This summer has been one long and challenging transition for me. So much has changed in my life over the past 18 months, and I’m still adjusting.
It may take me a while longer.
God is doing good things in my life, to be sure. But sometimes those good things are the result of hard things. I’m feeling a bit glad that the main months of summer have passed, hoping that my internal world will soon begin afresh like that first fallish morning with a hint of frost in the air. For that reason, I’m so glad it’s September.
Yet, I’m reminded that September is itself a transitional month, and as my mom once wrote in a poem, it’s not quite summer, not yet fall, but sort of in between.

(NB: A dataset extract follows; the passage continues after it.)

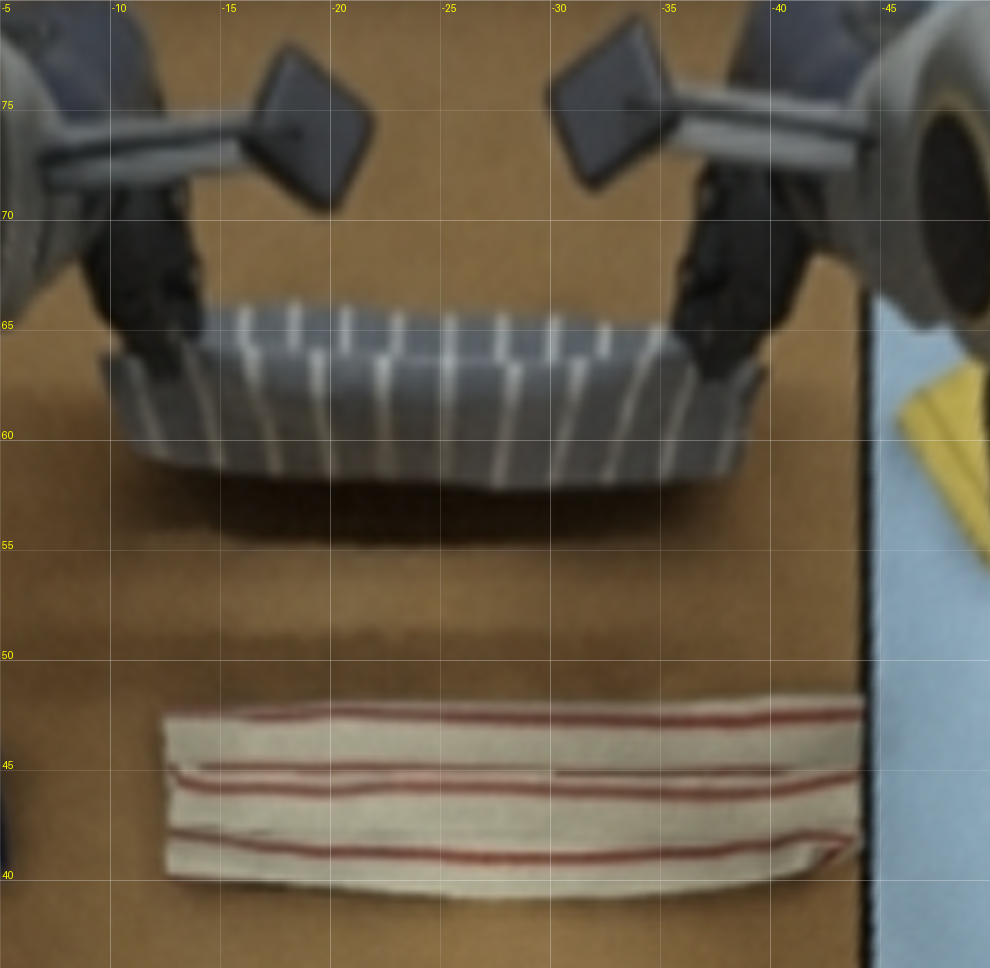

I feel like I’ve been “in between” for a really long time, and I feel tired.
But my dear mom, who I’ve been thinking about a whole lot lately, also reminds me in her poem that no matter what season it is, what transition isn’t yet complete, the unchanging presence of God is always promising new things.

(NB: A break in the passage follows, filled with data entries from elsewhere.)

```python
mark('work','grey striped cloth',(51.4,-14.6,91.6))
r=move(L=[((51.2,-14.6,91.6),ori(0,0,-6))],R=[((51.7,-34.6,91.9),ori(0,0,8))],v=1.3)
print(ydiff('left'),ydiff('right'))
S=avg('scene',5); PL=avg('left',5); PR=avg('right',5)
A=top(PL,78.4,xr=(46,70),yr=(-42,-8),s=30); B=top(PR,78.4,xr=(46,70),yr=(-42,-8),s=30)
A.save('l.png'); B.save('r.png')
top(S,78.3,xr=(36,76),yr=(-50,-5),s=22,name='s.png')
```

I hope you take a minute to read Mom’s poem below and feel His gentle peace for this season of “in between.”
A welcomed rainy day
Dark gray clouds and sky
Leaves turning brown and gold
Learning how to fly
Leaves fall like colored teardrops
Floating to the ground
Landing in streams of water
But never make a sound
Black eyed Susan flowers
With yellow on the face
Showing that our Father’s love
Is always full of grace
September is sort of in between
Not quite summer and not yet fall
Before the cool breezes blow
Yet cattails still stand tall
Creation shows His majesty
And through His death the sting
But in His total forgiveness
He gives us everything
How pretty! I didn't know your mom wrote.